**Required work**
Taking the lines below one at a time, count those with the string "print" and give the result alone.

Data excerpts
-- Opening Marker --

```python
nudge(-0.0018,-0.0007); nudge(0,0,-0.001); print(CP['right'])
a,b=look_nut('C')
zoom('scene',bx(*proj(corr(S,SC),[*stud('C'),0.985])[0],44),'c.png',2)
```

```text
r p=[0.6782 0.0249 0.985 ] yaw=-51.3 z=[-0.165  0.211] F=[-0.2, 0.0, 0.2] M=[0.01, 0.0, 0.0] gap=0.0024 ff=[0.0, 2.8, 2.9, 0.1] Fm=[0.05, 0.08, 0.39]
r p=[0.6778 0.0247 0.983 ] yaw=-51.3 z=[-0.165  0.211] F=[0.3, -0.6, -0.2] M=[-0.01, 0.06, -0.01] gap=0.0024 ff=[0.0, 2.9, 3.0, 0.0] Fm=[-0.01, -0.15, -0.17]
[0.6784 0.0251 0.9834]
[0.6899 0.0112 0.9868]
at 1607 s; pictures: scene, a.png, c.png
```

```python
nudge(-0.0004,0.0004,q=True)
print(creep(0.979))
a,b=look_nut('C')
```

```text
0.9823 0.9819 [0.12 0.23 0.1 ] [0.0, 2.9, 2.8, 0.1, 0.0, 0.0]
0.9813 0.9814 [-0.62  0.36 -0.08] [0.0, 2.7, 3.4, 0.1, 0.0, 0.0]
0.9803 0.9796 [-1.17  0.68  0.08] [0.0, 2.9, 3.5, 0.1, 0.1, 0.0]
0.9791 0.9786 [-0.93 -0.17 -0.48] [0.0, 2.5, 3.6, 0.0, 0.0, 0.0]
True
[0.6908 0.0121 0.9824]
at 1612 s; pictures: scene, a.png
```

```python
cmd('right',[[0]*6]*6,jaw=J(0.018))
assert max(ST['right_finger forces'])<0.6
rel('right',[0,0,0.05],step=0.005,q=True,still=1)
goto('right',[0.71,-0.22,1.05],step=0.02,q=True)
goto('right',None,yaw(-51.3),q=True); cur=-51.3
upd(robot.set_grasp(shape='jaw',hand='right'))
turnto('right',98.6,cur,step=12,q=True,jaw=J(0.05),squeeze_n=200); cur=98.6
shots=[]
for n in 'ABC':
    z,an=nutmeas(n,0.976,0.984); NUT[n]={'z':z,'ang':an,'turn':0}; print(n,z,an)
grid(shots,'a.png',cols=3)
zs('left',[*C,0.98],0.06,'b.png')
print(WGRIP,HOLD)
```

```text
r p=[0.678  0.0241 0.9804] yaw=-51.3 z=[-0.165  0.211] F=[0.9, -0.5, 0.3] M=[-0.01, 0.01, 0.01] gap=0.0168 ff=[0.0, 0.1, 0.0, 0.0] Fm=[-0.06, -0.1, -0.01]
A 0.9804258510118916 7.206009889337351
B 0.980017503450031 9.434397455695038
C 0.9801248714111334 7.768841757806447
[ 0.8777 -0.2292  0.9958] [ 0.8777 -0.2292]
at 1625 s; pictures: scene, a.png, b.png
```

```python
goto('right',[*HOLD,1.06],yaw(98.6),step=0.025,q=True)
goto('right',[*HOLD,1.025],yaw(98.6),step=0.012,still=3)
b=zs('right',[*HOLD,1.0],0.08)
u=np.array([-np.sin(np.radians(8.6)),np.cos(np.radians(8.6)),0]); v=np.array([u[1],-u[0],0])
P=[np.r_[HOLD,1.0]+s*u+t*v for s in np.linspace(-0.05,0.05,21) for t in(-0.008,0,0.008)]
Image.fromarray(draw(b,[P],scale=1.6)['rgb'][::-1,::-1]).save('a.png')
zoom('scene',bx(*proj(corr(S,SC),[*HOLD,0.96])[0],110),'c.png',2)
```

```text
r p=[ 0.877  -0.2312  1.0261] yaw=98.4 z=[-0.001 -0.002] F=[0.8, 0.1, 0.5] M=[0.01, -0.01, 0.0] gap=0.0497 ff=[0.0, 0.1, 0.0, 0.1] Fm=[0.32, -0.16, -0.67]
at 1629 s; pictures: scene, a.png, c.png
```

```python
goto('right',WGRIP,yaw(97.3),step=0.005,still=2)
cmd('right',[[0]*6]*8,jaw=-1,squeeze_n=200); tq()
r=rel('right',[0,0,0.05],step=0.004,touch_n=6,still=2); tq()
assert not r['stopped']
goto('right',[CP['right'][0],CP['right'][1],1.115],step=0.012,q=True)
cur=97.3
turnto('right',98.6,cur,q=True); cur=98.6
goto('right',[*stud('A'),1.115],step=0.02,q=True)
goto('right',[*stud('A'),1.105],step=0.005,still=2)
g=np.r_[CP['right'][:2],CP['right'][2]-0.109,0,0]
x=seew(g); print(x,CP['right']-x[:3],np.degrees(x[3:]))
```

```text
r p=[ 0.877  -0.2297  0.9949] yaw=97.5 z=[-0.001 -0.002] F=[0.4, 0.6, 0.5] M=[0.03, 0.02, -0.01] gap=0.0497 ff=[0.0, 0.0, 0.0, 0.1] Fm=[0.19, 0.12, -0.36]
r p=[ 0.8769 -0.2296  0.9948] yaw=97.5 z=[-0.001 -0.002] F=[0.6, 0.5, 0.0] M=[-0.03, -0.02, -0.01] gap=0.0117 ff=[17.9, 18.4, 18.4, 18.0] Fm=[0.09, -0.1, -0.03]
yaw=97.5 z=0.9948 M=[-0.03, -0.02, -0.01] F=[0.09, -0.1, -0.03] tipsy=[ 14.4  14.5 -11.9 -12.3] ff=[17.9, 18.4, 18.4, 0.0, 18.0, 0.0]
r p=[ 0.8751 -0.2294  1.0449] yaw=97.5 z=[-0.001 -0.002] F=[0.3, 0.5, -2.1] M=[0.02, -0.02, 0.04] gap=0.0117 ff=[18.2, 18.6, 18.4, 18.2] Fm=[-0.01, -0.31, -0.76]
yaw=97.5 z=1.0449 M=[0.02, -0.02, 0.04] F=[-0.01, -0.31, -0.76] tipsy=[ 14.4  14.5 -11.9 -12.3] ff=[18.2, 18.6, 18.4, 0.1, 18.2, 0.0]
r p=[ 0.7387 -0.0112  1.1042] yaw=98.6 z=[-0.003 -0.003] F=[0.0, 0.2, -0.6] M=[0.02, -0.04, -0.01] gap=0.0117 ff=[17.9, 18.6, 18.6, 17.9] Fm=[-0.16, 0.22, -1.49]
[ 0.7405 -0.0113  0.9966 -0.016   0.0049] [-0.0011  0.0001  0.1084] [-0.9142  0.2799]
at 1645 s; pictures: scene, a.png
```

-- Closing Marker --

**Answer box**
5